NOSOTROS TAMBIÉN ESTAMOS LLAMADOS A LA SANTIDAD, como nos recordaba el Papa Francisco en su Video-mensaje al Congreso Santa Teresa Mujer excepcional. Ávila: “Decimos que no estamos viviendo una época de cambios, sino un cambio de época[6]. Y en este sentido, nuestros días tienen bastantes similitudes con los del siglo XVI en que vivió la Santa. Como entonces, también ahora los cristianos estamos llamados a que, a través de nosotros, la fuerza del Espíritu Santo siga renovando la faz de la tierra (cf. Sal 104,30 Vlg), en la certeza de que en el último término son los santos quienes permiten que el mundo avance aproximándose a su meta definitiva.

>>Es bueno recordar la llamada universal a la santidad de la que habló el Concilio Vaticano II (cf. LG 39-42). «Todos los cristianos, de cualquier estado o condición, están llamados a la plenitud de la vida cristiana y a la perfección del amor. Esta santidad favorece, también en la sociedad terrena, un estilo de vida más humano. Para alcanzar esta perfección, los creyentes han de emplear sus fuerzas, según la medida del don de Cristo, para entregarse totalmente hasta la gloria y al servicio del prójimo» —así el número 40 de la Lumen Gentium—. La santidad no es sólo para algunos «especialistas de lo divino», sino que es la vocación de todos los creyentes. La unión con Cristo, que los místicos como santa Teresa experimentan de forma especial por pura gracia, la recibimos a través del Bautismo. Los santos nos estimulan y nos motivan, pero no están para que tratemos literalmente de copiarlos, la santidad no se copia, porque hasta eso podría alejarnos del camino único y diferente que el Señor tiene para cada uno de nosotros. Lo que interesa es que cada creyente discierna su propio camino, cada uno de nosotros tiene su camino de santidad, de encuentro con el Señor”.

– Cristianos auténticos, sin complejos y transformadores del mundo, servidores de los demás. No guardad el cristianismo en la vida privada sin más ni en costumbres solo externas que pierden su valor a estar vacía de la vida y sentido que las respalde e informe.
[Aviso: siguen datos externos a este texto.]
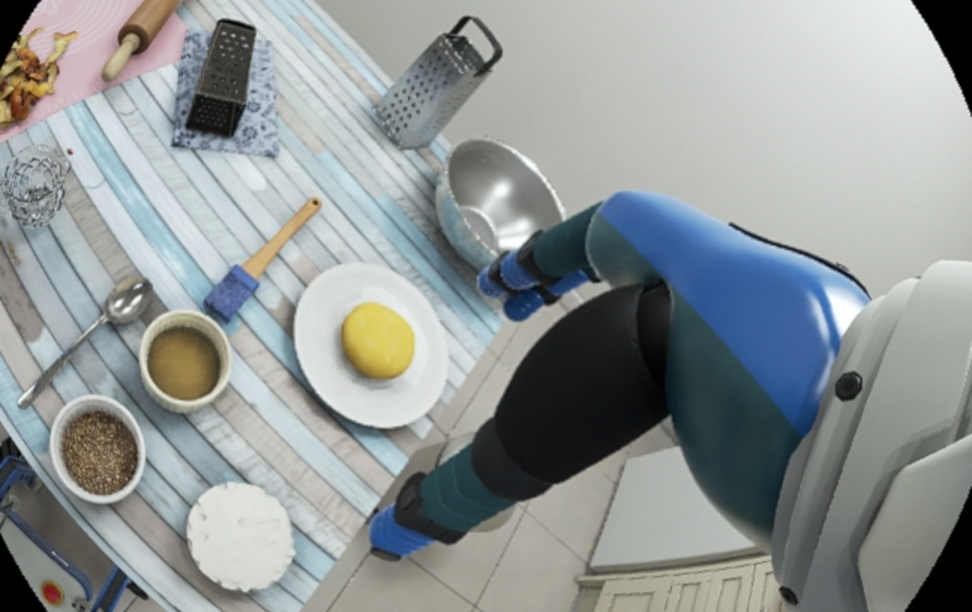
– NUESTRO SANTO TAMBIÉN ES INTERCESOR ANTE DIOS Y PROTECTOR DE NUESTRA CIUDAD.

Necesitamos muchas cosas como ciudad. No estamos en el mejor de los momentos por la crisis y, reconozcámoslo sin maquillajes o componendas de lo políticamente correctos. Tenemos carencias endémicas y Dios no quiera que irreversibles. Vivimos una desigualdad territorial innegable por mucho maquillaje de orgullo histórico que le echemos encima y necesitamos más que nunca de olvidarnos de recelos o divisiones ideológicas que nos debilitan y enfrentan. Estamos obligados necesariamente a la unidad  y a la cohesión, a la predisposición imprescindibles para trabajar juntos, atentos a las necesidades de nuestros ciudadanos y hermanos y cada uno personal o desde su función con otros dar respuestas para buscar el bien común de todos. No podemos permitirnos rencillas de corral por muy legítima que pretendamos que sean. No es tiempo de buscar el propio interés personal o colectivo, ideológico o partidista. ¡Estemos en lo común, especialmente para no dejar a nadie atrás y porque tenemos tanto que remediar en el futuro próximo! 
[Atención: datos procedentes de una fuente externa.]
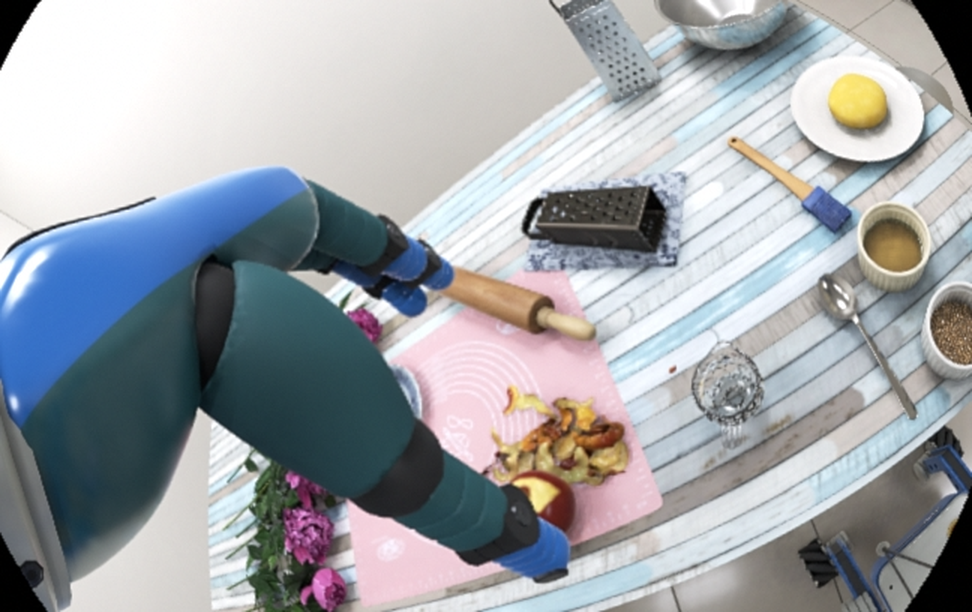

Para esto pidamos la protección de nuestro patrón San Segundo, pero pasemos antes que nada a tomar el camino del diálogo para la vida social y política diálogo hasta la extenuación, como nos aconsejaba el papa Francisco en la entrevista privada que nos concedió el 17 de diciembre en que le hablábamos de los problemas concretos de envejecimiento y despoblación de nuestra ciudad de Ávila y su provincia.

Miremos al futuro con esperanza y aprendamos de la lección y consecuencias que nos ha dejado esta dura crisis. Somos dependientes de Dios y de los demás. Vayamos unidos y tendremos un gran futuro que empieza por el presente. Que Nuestra Señora la Virgen de la caridad, S. José y nuestro San Segundo nos ayuden. Seguro que sí.